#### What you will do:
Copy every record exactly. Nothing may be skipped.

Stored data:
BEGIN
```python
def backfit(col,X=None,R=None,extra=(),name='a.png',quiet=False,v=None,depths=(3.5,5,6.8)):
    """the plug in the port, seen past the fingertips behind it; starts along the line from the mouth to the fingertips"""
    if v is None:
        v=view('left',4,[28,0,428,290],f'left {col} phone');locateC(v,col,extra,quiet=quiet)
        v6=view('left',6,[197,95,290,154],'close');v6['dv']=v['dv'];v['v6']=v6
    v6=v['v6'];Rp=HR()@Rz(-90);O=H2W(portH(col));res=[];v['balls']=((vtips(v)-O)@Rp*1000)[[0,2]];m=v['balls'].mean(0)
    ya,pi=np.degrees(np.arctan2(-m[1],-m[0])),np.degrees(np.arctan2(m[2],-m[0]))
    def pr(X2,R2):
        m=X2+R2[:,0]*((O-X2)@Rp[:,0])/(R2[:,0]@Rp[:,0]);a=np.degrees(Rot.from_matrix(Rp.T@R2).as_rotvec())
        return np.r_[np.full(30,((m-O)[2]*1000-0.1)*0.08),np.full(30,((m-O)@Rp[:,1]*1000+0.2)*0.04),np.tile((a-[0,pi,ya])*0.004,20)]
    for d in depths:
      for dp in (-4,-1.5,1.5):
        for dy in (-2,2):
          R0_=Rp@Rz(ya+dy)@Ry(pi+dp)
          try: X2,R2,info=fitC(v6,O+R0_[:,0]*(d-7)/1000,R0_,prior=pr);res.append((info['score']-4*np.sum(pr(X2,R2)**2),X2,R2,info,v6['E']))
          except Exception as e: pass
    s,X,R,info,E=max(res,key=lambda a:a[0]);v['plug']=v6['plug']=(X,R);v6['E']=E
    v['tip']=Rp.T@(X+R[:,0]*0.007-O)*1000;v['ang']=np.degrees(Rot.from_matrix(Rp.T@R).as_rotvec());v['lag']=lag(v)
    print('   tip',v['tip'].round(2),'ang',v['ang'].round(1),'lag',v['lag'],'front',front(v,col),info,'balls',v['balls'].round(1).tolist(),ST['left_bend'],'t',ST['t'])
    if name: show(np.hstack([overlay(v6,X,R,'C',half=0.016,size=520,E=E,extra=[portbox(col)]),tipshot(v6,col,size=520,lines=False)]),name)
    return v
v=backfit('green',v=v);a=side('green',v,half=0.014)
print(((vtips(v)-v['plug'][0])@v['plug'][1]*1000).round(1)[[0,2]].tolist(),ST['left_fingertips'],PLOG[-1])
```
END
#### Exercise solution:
```python
def backfit(col,X=None,R=None,extra=(),name='a.png',quiet=False,v=None,depths=(3.5,5,6.8)):
    """the plug in the port, seen past the fingertips behind it; starts along the line from the mouth to the fingertips"""
    if v is None:
        v=view('left',4,[28,0,428,290],f'left {col} phone');locateC(v,col,extra,quiet=quiet)
        v6=view('left',6,[197,95,290,154],'close');v6['dv']=v['dv'];v['v6']=v6
    v6=v['v6'];Rp=HR()@Rz(-90);O=H2W(portH(col));res=[];v['balls']=((vtips(v)-O)@Rp*1000)[[0,2]];m=v['balls'].mean(0)
    ya,pi=np.degrees(np.arctan2(-m[1],-m[0])),np.degrees(np.arctan2(m[2],-m[0]))
    def pr(X2,R2):
        m=X2+R2[:,0]*((O-X2)@Rp[:,0])/(R2[:,0]@Rp[:,0]);a=np.degrees(Rot.from_matrix(Rp.T@R2).as_rotvec())
        return np.r_[np.full(30,((m-O)[2]*1000-0.1)*0.08),np.full(30,((m-O)@Rp[:,1]*1000+0.2)*0.04),np.tile((a-[0,pi,ya])*0.004,20)]
    for d in depths:
      for dp in (-4,-1.5,1.5):
        for dy in (-2,2):
          R0_=Rp@Rz(ya+dy)@Ry(pi+dp)
          try: X2,R2,info=fitC(v6,O+R0_[:,0]*(d-7)/1000,R0_,prior=pr);res.append((info['score']-4*np.sum(pr(X2,R2)**2),X2,R2,info,v6['E']))
          except Exception as e: pass
    s,X,R,info,E=max(res,key=lambda a:a[0]);v['plug']=v6['plug']=(X,R);v6['E']=E
    v['tip']=Rp.T@(X+R[:,0]*0.007-O)*1000;v['ang']=np.degrees(Rot.from_matrix(Rp.T@R).as_rotvec());v['lag']=lag(v)
    print('   tip',v['tip'].round(2),'ang',v['ang'].round(1),'lag',v['lag'],'front',front(v,col),info,'balls',v['balls'].round(1).tolist(),ST['left_bend'],'t',ST['t'])
    if name: show(np.hstack([overlay(v6,X,R,'C',half=0.016,size=520,E=E,extra=[portbox(col)]),tipshot(v6,col,size=520,lines=False)]),name)
    return v
v=backfit('green',v=v);a=side('green',v,half=0.014)
print(((vtips(v)-v['plug'][0])@v['plug'][1]*1000).round(1)[[0,2]].tolist(),ST['left_fingertips'],PLOG[-1])
```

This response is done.